Okay, I have to go meet up with Smoothie now. Do you guys know each other? I feel like you could be the best of friends.
All my love to Mrs. Cohol and little Zima, Boont, and Vanilla Extract,
I think I love you.
Normally, I wouldn’t be so forward, but sometimes I get the sense you don’t even realize I exist. I feel like if you took the time to really get to know me you’d see how much we have to offer each other. You get a lot of attention from people like me, and I’m sure that you’re really looking for someone who will stick around and make a real difference in your life. I get that. I do. But I can’t help that I have to go back to New York at the end of the summer. And unlike a lot of those other people, I care about every part of you. I bet a lot of people tell you they think your Garden District is beautiful and your jazz scene is totally unique. They are right. But I am even more entranced by your rusting riverside cranes, your ripped-apart crawfish shells littered everywhere, and the way you smell just before the sun goes down.
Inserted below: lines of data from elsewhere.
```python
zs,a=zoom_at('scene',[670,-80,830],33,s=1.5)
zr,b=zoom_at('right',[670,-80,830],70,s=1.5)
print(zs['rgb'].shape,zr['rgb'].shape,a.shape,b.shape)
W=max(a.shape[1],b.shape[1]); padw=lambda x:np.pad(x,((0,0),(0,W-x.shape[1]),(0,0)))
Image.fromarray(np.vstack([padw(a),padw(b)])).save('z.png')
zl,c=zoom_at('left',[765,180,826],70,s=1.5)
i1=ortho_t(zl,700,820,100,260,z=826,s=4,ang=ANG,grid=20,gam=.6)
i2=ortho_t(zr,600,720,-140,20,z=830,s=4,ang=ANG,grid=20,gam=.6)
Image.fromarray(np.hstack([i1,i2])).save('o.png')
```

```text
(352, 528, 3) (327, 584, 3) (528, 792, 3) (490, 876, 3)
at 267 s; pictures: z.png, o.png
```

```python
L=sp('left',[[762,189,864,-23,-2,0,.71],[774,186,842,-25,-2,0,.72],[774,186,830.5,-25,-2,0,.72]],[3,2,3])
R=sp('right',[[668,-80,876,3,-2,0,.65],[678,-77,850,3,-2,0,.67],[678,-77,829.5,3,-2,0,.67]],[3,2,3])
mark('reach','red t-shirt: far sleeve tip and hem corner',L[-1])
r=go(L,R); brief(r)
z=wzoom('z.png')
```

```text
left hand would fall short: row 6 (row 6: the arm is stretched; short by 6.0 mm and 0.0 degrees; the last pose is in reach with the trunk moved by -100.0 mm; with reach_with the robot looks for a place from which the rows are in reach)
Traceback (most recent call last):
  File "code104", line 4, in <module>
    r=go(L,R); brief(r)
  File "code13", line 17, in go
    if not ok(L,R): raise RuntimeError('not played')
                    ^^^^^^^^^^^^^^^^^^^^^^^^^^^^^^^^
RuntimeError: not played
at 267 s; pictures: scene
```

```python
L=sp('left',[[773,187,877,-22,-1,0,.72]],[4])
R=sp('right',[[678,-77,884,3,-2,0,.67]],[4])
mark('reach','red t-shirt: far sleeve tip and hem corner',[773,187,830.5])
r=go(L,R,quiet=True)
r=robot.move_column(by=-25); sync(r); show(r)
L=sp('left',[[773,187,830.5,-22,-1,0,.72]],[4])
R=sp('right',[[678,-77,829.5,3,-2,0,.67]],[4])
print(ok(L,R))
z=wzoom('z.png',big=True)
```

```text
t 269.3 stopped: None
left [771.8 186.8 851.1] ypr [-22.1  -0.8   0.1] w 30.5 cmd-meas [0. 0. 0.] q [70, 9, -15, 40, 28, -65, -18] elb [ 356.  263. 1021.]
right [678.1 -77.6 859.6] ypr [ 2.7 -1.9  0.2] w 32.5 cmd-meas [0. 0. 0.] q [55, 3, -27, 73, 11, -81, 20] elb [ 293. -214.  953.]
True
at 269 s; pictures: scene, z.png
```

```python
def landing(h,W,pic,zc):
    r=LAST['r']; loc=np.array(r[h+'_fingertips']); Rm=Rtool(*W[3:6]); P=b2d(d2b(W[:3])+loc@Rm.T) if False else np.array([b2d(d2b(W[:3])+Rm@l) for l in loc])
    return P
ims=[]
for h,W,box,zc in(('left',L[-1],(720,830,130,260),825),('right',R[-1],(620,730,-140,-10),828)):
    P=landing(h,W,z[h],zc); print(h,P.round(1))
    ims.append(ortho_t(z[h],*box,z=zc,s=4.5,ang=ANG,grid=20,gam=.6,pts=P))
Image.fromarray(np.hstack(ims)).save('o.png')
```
I know we don’t actually know each other very well, and it’s probably too soon to be saying so, but it seems like you’re maybe trying to shut me out. If you just let me into your heart, you’d see how well I could get along with the others in your life. And eventually, I think I could, truly, become important to you too. If we only ever hang out by ourselves though, I don’t see how this can go anywhere. I’m not trying to pressure you. Really. I’m simply saying that you and I could be so much more.
This isn’t an ultimatum. I’m going to stick around for a while no matter how you feel about all this. However, few things would make me happier than some sign that you love me too. I’ll see you in Audubon Park, at dusk. If you fee like it, put on all that Spanish Moss. I love the way you look with your hair down like that.